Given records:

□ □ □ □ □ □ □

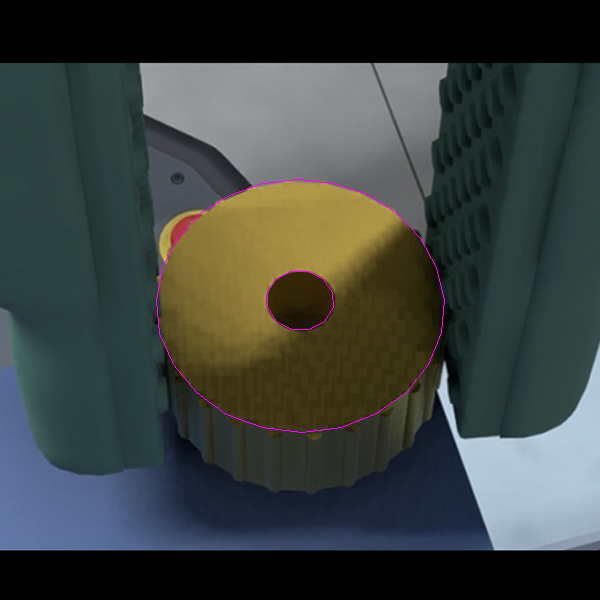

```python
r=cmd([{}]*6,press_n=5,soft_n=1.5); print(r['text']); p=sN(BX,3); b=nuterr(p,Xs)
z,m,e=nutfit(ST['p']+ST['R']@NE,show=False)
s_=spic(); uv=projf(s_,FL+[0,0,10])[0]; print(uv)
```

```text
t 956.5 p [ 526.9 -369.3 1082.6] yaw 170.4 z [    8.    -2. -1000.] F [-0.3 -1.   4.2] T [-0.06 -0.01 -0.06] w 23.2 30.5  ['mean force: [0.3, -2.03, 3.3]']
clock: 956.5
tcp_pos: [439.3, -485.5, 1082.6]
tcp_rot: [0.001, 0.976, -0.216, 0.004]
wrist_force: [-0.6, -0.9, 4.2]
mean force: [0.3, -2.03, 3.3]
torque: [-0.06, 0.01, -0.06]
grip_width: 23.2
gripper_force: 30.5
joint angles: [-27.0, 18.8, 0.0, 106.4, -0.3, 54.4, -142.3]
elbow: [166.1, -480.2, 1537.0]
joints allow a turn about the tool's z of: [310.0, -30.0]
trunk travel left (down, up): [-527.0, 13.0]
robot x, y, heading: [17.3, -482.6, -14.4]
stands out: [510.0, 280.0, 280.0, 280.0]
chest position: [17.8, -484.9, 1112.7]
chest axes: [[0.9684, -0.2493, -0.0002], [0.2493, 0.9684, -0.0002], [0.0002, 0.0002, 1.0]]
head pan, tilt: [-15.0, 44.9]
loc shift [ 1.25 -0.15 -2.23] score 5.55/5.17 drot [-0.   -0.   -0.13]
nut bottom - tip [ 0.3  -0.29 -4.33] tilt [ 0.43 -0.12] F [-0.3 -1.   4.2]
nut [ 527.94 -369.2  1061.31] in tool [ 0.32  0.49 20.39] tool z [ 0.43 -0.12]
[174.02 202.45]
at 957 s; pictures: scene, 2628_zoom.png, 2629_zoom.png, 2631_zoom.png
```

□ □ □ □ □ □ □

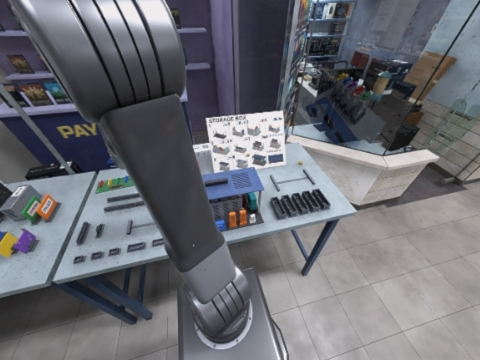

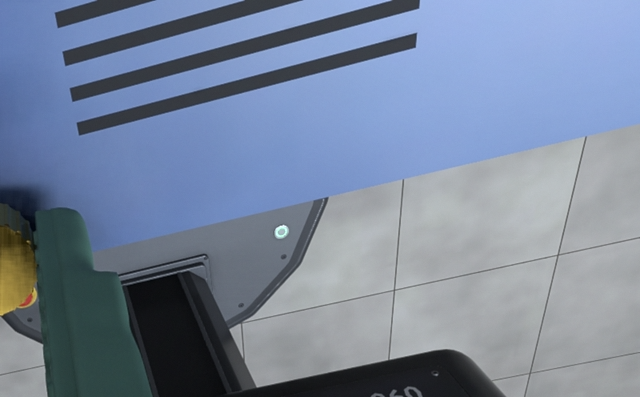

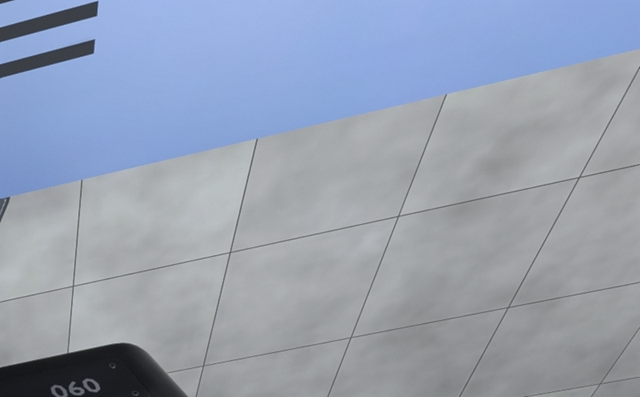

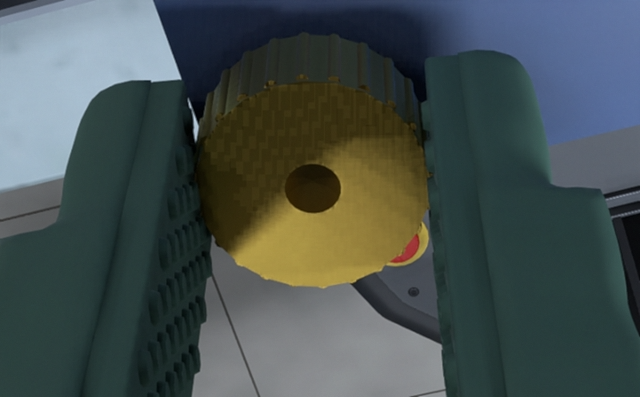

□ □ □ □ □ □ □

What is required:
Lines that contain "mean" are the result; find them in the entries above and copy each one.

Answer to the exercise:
t 956.5 p [ 526.9 -369.3 1082.6] yaw 170.4 z [    8.    -2. -1000.] F [-0.3 -1.   4.2] T [-0.06 -0.01 -0.06] w 23.2 30.5  ['mean force: [0.3, -2.03, 3.3]']
mean force: [0.3, -2.03, 3.3]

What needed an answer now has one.